Abstract

Sections of Carnoy-fixed tissues from young rats and adult mice were incubated for 5 hr at 37°C in a 0.1% solution of Clostridium histolyticum collagenase purified by ion exchange chromatography. This treatment causes collagenous fibers as well as dentinal and bone matrices to lose their ability to stain red with the van Gieson technique and pink with eosin. In view of the high specificity of the enzyme, it is assumed that the stained component of these tissues is collagen. Immediately after injection of 3H-glycine or 3H-proline, radioautography shows the label in the cytoplasm of several cell types: osteoblasts of femur and alveolar bone, odontoblasts of growing molar and incisor teeth. and fibroblasts of the periodontal membrane. Later, the label appears outside the cells, that is, in bone matrix, dentinal matrix and intercellular spaces of periodontal membrane, respectively.
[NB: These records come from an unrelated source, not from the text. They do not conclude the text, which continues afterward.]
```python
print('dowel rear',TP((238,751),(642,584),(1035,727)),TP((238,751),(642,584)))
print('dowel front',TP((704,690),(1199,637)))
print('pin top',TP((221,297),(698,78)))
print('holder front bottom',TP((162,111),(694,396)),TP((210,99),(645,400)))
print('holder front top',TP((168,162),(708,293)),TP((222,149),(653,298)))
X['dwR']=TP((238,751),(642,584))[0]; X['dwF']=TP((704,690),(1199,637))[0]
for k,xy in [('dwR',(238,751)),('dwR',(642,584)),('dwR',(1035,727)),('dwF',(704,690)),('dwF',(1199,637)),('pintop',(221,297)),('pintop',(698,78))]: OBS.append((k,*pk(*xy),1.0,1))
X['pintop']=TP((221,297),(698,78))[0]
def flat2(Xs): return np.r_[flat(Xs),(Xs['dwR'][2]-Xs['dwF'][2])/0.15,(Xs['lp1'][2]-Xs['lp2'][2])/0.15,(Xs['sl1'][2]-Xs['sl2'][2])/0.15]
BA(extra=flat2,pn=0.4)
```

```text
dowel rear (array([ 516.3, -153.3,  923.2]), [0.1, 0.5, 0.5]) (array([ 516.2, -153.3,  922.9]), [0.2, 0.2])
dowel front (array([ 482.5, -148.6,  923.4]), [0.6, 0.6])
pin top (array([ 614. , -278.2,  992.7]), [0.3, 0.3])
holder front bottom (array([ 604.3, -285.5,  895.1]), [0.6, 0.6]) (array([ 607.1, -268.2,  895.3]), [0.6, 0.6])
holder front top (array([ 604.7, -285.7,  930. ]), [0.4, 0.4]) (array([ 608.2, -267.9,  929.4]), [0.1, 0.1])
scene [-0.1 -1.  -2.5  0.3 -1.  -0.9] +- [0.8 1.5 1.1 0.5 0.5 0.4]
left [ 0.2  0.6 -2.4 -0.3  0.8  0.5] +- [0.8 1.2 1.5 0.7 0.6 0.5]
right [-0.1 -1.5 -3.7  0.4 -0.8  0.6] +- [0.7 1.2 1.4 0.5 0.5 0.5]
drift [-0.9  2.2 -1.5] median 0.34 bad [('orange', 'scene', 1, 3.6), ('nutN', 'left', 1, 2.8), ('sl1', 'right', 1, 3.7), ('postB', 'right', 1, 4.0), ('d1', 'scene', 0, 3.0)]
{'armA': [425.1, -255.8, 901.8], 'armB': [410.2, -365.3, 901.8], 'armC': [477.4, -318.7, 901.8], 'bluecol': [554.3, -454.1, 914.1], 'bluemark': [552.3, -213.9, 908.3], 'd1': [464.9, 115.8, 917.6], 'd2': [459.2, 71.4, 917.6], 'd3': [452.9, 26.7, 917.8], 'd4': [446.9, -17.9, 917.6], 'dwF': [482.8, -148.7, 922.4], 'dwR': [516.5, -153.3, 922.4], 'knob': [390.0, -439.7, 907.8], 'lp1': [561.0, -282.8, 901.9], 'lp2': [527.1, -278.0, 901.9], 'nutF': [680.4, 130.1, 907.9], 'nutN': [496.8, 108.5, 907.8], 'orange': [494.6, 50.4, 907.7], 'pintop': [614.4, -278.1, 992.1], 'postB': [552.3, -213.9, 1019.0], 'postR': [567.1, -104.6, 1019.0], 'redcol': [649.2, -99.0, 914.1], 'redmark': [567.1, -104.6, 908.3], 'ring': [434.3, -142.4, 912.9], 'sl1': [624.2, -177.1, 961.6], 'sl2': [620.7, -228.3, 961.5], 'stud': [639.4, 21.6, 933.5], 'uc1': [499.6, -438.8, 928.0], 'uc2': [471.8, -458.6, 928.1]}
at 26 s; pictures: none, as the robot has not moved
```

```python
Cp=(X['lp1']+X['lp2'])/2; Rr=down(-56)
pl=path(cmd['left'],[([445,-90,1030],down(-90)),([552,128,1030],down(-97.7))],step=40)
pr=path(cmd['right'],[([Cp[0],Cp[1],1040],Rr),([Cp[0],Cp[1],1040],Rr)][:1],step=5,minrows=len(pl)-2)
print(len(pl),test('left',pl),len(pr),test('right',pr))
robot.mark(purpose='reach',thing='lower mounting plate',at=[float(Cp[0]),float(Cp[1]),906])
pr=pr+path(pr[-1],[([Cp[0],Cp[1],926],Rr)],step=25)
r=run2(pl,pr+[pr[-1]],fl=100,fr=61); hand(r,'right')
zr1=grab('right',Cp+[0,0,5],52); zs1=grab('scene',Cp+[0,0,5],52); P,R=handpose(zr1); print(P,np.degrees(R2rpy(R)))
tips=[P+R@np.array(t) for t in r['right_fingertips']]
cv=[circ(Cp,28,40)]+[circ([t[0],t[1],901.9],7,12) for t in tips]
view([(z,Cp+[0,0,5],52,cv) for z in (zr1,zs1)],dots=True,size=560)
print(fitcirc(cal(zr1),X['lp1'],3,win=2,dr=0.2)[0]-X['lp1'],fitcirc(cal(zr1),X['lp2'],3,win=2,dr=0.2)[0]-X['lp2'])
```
Collagenase treatment extracts about half of the label which is present in the cells soon after injection, all or nearly all the label which appears later in bone and dentinal matrix, but only a fraction of that which appears in the intercellular spaces of the periodontal membrane. It is concluded that the radioactivity which occurs in osteoblasts, odontoblasts and some fibroblasts soon after injection of 3H-glycine and 3H-proline is composed in about equal parts of collagen and of other protein(s). In bone and dentinal matrix collagen alone seems to be deposited, whereas in the periodontal membrane collagen is laid down in association with other protein(s).